Complications: transient erythema, stinging, dryness, and expected flaking are routine. The complication that matters in pigmented skin is PIH, which is largely preventable through resorcinol-free formula selection, priming, conservative coats, and rigorous photoprotection. Resorcinol-specific risks — contact sensitisation and, with chronic exposure, systemic effects — are an additional reason FST IV–VI protocols default to the resorcinol-free version. Prolonged erythema, blistering, and hypopigmentation are uncommon but reported, almost always from over-layering.

Key Takeaways

1. Jessner's is coat-titrated, not time-titrated. Depth scales with coats layered; one coat is very superficial, three to four reach the deeper end of superficial.
2. Pseudo-frost is not TCA frost.
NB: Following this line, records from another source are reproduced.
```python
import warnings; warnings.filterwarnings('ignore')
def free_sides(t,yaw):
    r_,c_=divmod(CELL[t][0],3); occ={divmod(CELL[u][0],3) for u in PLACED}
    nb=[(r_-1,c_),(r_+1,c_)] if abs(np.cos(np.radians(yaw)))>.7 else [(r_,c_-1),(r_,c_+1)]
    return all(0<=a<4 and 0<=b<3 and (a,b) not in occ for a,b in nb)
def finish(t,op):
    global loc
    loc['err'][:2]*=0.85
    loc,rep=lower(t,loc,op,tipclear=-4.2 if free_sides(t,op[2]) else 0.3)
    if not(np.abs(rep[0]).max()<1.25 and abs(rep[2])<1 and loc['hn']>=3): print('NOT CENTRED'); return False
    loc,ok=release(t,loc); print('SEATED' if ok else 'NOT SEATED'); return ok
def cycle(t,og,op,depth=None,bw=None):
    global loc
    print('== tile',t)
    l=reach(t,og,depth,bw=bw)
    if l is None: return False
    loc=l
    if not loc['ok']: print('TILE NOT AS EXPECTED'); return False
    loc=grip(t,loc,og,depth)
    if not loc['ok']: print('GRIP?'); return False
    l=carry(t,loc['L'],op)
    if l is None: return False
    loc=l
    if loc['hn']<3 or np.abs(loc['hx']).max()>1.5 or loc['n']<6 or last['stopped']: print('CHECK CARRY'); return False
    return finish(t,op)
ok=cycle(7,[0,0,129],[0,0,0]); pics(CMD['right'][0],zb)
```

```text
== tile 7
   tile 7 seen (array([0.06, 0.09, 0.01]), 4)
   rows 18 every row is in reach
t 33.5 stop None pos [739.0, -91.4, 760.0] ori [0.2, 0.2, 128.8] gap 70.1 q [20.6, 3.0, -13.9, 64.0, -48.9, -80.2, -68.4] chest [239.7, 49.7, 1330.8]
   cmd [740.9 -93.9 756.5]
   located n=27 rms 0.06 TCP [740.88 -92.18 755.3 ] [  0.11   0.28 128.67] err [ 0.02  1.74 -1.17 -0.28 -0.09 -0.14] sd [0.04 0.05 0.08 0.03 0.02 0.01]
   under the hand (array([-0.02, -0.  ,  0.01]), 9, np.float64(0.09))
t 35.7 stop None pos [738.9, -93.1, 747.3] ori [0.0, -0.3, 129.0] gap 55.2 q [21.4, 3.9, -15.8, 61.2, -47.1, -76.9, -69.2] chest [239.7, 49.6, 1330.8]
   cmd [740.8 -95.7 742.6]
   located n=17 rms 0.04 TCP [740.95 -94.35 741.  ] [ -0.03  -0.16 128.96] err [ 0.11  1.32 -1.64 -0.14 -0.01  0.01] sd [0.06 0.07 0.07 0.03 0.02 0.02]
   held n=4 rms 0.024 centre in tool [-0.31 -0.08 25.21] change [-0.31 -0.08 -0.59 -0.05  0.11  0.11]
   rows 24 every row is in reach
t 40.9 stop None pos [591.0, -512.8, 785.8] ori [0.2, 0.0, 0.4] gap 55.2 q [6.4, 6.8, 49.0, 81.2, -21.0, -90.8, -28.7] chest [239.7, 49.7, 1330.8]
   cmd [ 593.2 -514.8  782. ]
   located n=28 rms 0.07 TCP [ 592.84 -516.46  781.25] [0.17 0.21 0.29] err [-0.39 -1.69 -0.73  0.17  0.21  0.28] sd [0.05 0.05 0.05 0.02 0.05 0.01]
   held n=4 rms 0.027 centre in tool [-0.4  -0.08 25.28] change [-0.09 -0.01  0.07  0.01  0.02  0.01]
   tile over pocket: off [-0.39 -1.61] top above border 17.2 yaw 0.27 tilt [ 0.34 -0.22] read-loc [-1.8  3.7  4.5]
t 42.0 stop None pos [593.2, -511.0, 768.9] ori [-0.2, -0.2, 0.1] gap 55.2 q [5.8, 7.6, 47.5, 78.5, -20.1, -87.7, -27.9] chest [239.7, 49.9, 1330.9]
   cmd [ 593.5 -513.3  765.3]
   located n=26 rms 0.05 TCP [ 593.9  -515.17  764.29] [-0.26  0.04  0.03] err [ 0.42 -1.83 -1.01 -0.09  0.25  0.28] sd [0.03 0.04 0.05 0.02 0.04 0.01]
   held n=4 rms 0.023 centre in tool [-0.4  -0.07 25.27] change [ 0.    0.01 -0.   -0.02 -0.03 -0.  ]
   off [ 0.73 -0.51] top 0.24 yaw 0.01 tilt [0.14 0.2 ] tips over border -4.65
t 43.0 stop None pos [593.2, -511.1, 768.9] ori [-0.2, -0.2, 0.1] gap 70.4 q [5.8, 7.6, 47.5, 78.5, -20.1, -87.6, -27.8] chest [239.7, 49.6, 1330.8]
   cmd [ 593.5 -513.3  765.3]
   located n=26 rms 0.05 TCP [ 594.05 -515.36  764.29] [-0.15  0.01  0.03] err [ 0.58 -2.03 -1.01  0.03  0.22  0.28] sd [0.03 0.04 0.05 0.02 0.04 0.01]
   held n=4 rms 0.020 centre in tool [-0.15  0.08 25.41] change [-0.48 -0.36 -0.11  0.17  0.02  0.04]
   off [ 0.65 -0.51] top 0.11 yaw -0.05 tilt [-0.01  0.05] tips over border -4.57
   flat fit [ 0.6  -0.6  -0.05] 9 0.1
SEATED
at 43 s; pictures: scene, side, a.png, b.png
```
It is precipitated salicylic acid that wipes off — never push coats to "deepen" it the way you would drive TCA to a Level III endpoint.
3. In Fitzpatrick IV–VI, go resorcinol-free and stop early. Use a modified formula, prime for 2–4 weeks, apply one to two coats, and target erythema rather than confluent frost.
4. Its highest-value role is often as a prime before TCA. A coat or two evens penetration and lowers demarcation risk in combination peels.
5. PIH is preventable, not inevitable. Formula selection, priming, conservative coats, and SPF 50+ are the levers that keep pigmented skin safe.